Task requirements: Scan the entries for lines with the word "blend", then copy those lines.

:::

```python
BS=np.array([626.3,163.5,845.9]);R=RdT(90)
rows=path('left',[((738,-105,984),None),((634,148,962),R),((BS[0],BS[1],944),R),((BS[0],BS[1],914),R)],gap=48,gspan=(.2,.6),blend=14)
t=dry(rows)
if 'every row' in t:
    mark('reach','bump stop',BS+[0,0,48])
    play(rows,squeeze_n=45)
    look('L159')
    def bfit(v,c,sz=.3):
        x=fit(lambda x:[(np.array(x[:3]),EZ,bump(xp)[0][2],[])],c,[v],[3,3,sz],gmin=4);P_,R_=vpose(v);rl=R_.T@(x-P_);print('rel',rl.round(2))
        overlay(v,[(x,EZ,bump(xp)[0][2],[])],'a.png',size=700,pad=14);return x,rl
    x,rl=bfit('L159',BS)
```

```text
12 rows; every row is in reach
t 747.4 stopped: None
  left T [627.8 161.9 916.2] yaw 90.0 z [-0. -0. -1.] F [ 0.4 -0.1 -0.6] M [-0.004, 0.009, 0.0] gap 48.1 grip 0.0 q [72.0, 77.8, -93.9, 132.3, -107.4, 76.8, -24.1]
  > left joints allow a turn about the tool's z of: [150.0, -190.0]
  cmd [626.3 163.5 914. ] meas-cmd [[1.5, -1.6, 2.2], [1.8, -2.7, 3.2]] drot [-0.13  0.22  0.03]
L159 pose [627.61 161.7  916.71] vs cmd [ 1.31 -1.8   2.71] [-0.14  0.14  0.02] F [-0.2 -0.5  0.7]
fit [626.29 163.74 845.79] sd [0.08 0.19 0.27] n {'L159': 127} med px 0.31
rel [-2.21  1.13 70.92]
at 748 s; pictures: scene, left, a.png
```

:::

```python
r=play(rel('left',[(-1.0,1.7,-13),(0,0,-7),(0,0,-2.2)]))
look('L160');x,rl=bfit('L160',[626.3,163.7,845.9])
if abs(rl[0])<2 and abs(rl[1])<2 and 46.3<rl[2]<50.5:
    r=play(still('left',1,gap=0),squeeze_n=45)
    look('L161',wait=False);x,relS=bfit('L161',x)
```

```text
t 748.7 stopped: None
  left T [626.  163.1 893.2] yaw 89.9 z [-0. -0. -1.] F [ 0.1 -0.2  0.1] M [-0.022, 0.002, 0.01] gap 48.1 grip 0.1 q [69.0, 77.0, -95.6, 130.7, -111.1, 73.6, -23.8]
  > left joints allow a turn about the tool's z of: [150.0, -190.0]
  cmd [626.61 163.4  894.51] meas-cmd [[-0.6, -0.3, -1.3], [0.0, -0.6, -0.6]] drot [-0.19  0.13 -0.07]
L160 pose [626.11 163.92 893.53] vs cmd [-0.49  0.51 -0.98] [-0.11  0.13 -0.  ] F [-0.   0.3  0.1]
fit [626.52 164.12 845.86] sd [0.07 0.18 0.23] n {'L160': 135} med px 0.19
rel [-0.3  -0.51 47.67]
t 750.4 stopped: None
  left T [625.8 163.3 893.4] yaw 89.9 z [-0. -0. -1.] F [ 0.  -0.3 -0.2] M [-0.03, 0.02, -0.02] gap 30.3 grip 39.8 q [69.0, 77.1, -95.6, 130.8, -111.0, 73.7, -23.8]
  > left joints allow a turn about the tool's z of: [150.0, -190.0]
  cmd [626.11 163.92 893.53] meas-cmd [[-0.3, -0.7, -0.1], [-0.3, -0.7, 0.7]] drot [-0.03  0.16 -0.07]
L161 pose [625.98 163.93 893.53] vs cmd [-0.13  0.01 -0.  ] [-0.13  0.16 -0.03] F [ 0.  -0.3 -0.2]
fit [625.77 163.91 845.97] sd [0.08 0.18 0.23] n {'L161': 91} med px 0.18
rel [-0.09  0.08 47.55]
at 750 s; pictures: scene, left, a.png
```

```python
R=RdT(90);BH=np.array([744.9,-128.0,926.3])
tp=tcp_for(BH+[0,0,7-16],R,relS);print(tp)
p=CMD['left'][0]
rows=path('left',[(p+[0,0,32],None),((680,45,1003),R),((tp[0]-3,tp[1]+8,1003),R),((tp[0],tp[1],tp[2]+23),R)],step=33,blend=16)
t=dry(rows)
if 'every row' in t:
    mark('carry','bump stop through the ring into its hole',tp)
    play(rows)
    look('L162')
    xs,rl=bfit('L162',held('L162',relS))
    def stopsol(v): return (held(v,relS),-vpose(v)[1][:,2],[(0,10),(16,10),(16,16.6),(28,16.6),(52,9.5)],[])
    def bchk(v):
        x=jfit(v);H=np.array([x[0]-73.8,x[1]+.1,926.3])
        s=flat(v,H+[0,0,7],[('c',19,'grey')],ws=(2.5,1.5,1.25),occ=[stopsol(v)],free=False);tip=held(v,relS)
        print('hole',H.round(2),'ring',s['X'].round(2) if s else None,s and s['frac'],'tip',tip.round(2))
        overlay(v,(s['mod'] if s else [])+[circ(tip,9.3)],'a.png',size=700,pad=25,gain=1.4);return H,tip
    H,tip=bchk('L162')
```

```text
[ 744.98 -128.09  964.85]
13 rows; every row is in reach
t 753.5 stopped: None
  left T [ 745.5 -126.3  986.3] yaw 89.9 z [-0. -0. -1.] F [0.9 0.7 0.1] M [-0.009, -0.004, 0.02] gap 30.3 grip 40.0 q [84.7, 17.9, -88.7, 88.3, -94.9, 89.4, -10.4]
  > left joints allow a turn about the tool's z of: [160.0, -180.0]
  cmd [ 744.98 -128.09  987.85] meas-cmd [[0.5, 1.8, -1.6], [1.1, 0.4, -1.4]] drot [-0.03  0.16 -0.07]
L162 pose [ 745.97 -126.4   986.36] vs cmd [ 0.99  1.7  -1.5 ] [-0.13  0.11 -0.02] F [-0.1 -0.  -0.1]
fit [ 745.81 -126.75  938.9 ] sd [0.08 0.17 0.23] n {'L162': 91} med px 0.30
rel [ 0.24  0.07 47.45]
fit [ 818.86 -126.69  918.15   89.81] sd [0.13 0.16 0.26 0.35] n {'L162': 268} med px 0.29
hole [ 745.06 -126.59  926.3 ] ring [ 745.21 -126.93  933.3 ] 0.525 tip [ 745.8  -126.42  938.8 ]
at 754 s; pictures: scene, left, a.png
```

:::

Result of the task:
rows=path('left',[((738,-105,984),None),((634,148,962),R),((BS[0],BS[1],944),R),((BS[0],BS[1],914),R)],gap=48,gspan=(.2,.6),blend=14)
rows=path('left',[(p+[0,0,32],None),((680,45,1003),R),((tp[0]-3,tp[1]+8,1003),R),((tp[0],tp[1],tp[2]+23),R)],step=33,blend=16)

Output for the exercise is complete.